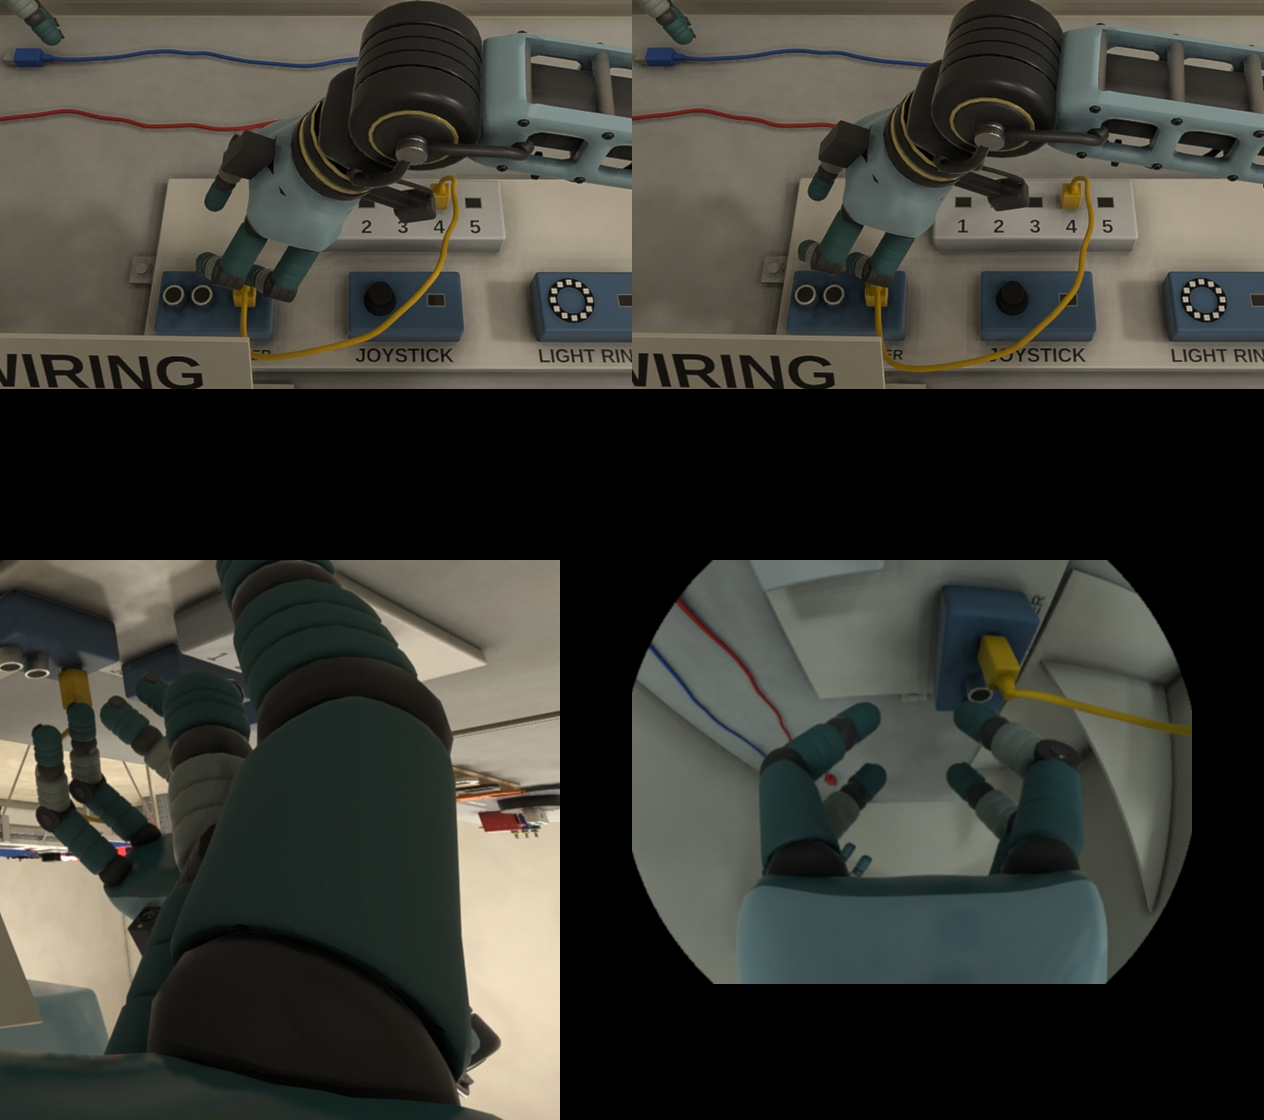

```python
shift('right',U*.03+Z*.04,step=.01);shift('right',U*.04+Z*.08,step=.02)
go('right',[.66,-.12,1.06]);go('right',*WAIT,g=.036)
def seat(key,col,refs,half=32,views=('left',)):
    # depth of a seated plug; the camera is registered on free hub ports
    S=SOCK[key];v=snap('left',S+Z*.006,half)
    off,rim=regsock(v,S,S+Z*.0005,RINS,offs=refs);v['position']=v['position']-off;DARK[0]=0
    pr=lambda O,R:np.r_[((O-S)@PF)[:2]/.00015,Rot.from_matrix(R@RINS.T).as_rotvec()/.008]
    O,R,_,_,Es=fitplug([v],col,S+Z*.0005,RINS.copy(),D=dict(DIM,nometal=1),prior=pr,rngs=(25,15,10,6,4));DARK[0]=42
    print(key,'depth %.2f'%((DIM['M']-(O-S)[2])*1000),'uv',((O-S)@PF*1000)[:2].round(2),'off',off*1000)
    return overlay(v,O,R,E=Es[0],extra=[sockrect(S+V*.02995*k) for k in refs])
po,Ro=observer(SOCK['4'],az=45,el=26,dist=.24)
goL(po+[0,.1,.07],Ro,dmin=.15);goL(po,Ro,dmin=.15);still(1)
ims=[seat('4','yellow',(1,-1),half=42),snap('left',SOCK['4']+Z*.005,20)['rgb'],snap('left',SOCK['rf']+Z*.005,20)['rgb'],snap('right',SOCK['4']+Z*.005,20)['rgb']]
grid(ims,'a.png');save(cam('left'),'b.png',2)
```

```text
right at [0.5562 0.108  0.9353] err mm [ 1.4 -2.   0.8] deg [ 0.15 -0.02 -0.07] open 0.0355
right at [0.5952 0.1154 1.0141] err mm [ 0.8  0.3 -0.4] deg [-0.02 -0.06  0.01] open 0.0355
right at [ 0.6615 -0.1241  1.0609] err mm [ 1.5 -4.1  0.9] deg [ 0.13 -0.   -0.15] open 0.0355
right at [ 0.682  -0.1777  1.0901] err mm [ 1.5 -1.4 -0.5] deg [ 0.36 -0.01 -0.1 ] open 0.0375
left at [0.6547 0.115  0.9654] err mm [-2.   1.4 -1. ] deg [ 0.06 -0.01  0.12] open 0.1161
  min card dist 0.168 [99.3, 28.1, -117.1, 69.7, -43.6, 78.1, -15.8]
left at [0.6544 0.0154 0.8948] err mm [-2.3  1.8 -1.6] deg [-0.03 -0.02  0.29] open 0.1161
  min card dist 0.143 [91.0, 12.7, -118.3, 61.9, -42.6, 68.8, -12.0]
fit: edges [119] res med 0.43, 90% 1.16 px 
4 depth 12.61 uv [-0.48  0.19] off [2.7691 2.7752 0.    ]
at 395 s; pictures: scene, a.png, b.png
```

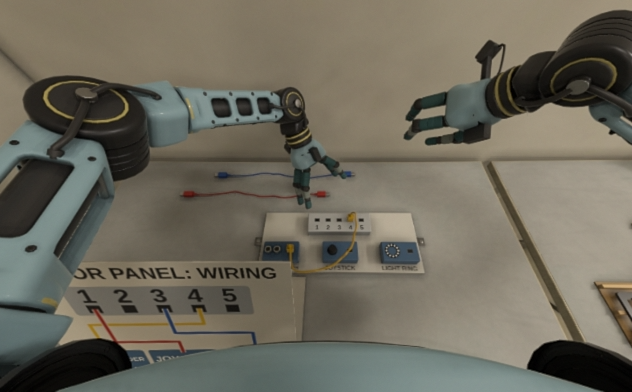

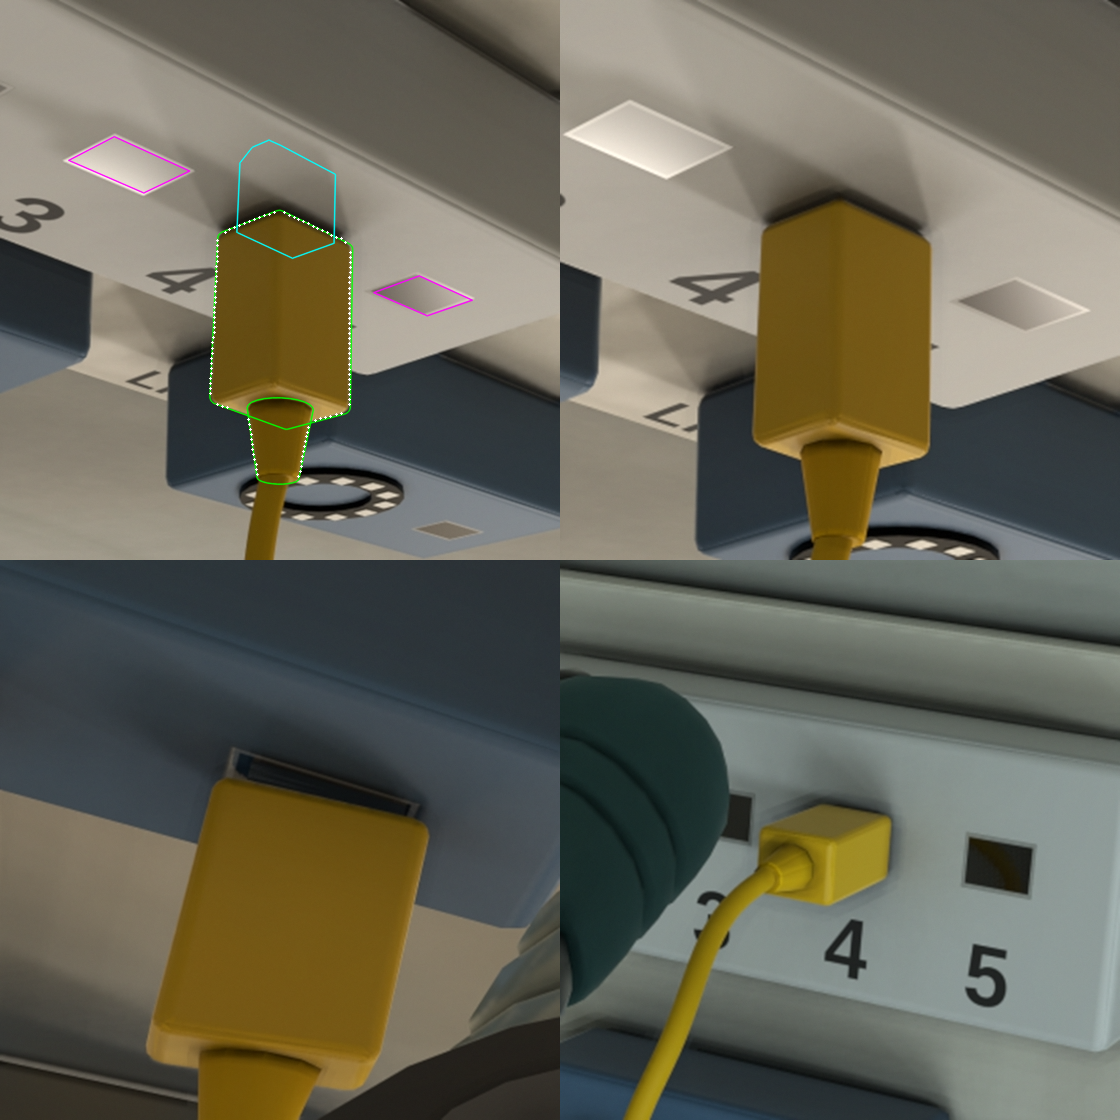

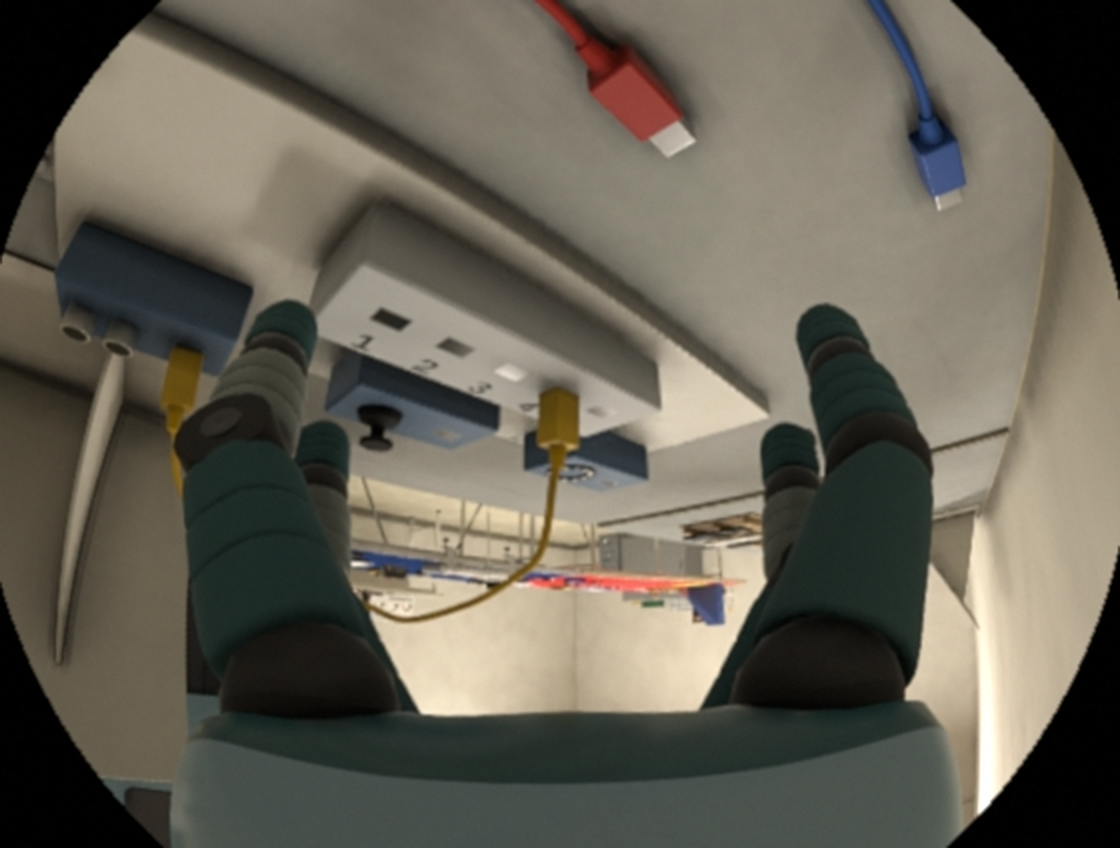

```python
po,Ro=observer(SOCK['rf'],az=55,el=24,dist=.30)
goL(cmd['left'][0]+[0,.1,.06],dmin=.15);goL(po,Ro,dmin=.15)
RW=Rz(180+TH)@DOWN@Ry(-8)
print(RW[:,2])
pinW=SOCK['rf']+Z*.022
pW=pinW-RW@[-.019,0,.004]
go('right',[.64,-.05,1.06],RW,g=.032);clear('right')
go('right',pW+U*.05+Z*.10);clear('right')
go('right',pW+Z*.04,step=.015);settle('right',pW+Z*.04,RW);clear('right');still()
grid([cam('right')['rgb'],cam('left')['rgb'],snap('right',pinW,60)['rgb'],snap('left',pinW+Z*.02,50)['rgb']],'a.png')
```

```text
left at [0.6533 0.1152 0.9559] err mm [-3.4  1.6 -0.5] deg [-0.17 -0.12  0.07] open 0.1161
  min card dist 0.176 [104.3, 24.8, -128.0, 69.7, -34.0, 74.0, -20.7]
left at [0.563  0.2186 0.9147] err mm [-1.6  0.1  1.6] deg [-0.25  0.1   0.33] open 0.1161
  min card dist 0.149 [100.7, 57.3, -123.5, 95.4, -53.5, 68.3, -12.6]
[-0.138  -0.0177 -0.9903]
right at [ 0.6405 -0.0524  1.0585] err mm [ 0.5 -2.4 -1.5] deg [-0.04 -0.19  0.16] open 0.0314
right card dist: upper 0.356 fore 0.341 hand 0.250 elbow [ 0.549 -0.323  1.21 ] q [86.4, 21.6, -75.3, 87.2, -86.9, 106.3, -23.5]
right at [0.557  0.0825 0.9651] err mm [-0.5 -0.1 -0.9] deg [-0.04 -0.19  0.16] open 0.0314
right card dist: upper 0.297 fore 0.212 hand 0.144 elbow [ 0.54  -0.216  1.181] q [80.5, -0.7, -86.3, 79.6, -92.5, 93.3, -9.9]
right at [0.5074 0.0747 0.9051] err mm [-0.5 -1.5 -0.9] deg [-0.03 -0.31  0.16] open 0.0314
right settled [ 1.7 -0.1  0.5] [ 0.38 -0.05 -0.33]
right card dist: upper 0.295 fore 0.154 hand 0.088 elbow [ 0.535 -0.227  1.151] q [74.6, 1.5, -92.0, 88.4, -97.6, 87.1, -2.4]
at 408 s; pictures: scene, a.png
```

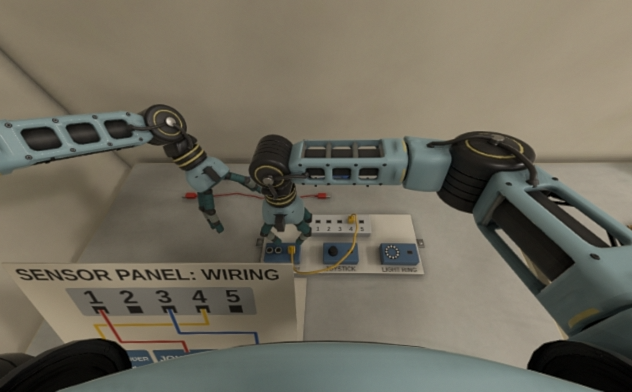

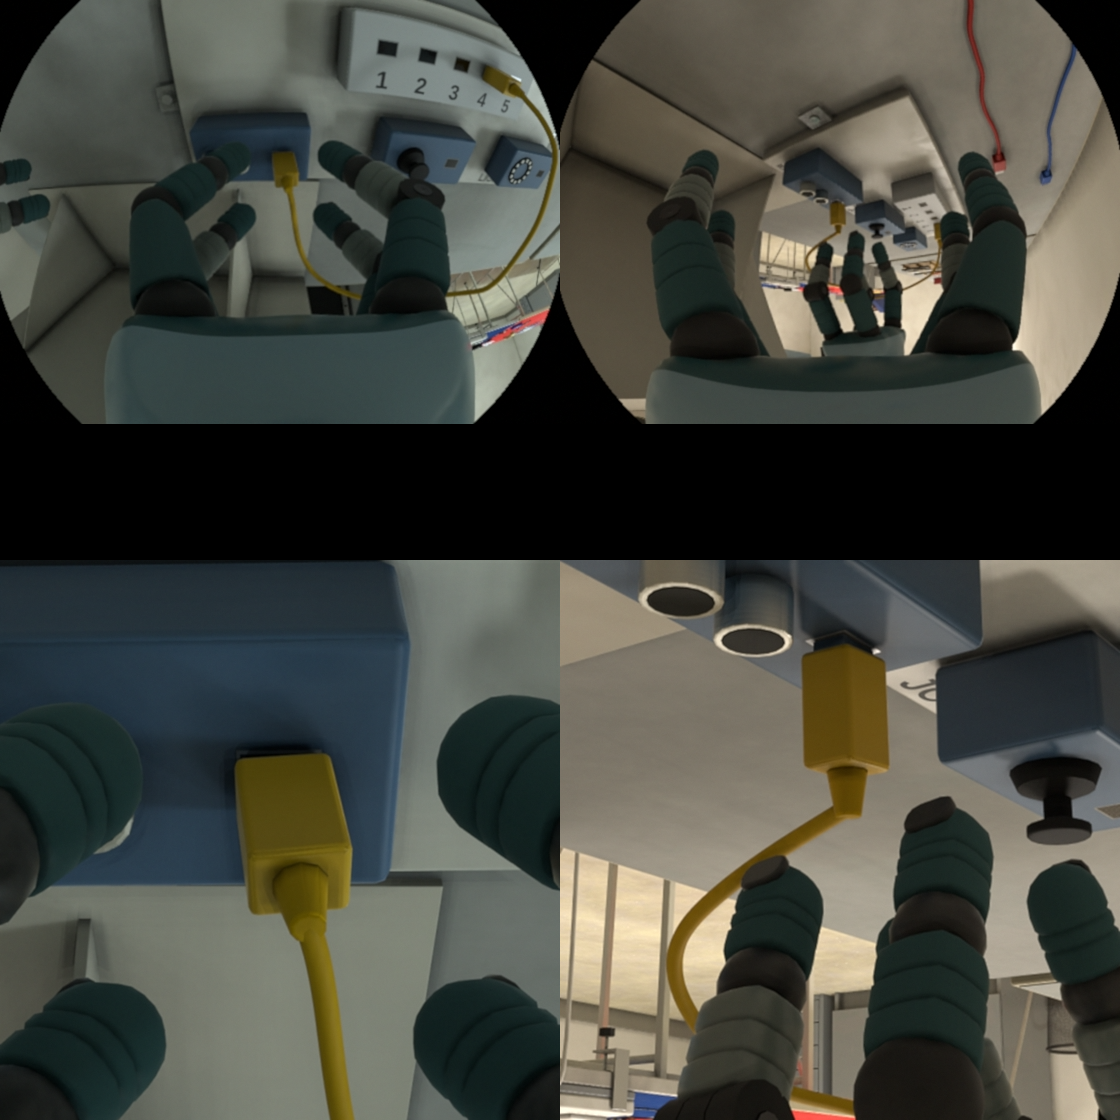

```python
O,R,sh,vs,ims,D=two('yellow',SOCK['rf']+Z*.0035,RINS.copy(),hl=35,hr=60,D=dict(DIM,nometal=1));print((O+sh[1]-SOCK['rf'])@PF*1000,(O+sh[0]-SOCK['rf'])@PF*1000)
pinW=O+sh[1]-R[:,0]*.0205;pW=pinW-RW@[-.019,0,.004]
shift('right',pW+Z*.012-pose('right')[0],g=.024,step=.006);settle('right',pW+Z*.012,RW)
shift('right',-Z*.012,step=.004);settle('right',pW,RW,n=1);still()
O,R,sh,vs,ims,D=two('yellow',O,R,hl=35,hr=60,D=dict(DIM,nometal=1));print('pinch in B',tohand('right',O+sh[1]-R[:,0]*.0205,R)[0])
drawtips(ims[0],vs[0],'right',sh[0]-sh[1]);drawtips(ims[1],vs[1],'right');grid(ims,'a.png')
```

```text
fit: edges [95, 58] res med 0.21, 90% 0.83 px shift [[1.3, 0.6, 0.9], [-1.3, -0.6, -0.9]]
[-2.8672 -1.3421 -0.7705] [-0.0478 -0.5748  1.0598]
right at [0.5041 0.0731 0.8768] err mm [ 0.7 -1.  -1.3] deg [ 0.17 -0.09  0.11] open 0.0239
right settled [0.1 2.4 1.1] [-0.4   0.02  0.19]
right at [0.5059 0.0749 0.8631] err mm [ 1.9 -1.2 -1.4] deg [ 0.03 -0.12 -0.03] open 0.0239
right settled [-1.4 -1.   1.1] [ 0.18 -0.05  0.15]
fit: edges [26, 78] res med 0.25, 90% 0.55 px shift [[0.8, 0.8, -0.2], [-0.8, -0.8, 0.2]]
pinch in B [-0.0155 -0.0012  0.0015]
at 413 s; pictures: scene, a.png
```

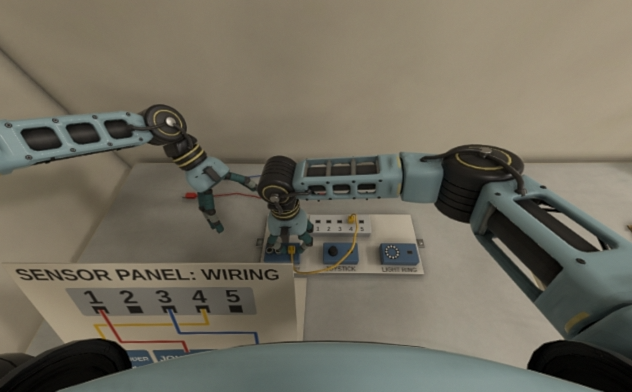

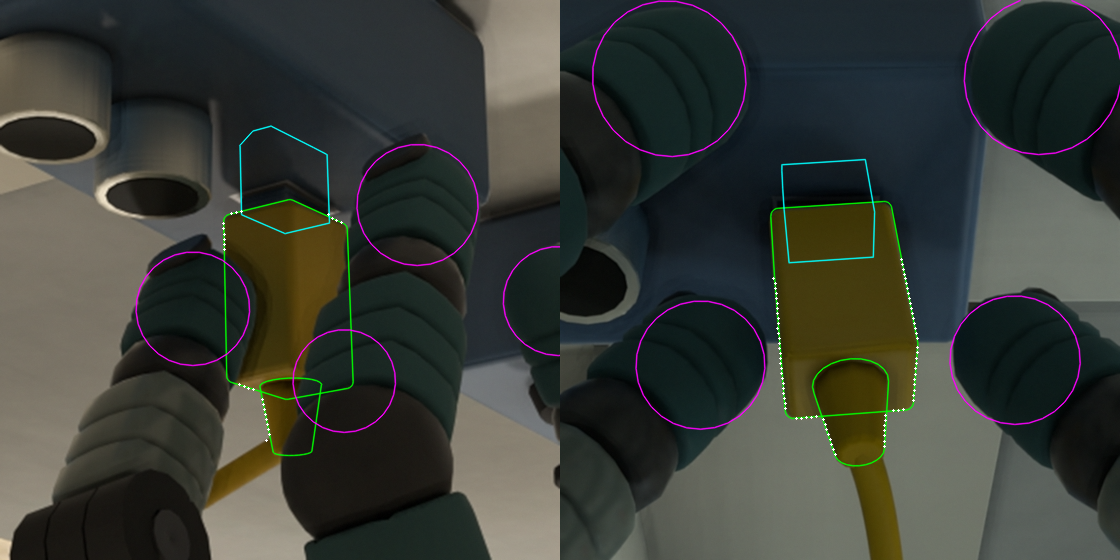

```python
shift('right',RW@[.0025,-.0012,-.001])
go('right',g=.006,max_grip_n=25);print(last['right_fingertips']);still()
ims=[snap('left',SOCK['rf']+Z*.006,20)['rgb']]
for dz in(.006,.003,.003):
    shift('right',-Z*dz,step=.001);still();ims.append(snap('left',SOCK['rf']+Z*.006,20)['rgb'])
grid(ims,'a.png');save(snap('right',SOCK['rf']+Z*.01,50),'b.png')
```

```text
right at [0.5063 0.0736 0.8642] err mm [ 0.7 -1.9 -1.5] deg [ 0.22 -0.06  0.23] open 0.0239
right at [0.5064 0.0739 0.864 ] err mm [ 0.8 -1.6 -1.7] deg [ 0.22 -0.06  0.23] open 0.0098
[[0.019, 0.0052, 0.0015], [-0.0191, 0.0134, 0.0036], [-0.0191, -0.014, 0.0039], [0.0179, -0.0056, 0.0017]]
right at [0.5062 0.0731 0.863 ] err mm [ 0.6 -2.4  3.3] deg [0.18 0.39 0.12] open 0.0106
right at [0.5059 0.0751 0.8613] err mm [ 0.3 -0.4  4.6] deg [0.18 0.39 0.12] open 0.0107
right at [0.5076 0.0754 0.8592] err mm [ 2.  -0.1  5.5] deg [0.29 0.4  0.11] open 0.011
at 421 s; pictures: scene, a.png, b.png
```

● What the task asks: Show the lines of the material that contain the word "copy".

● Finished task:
    O,R,_,_,Es=fitplug([v],col,S+Z*.0005,RINS.copy(),D=dict(DIM,nometal=1),prior=pr,rngs=(25,15,10,6,4));DARK[0]=42
O,R,sh,vs,ims,D=two('yellow',SOCK['rf']+Z*.0035,RINS.copy(),hl=35,hr=60,D=dict(DIM,nometal=1));print((O+sh[1]-SOCK['rf'])@PF*1000,(O+sh[0]-SOCK['rf'])@PF*1000)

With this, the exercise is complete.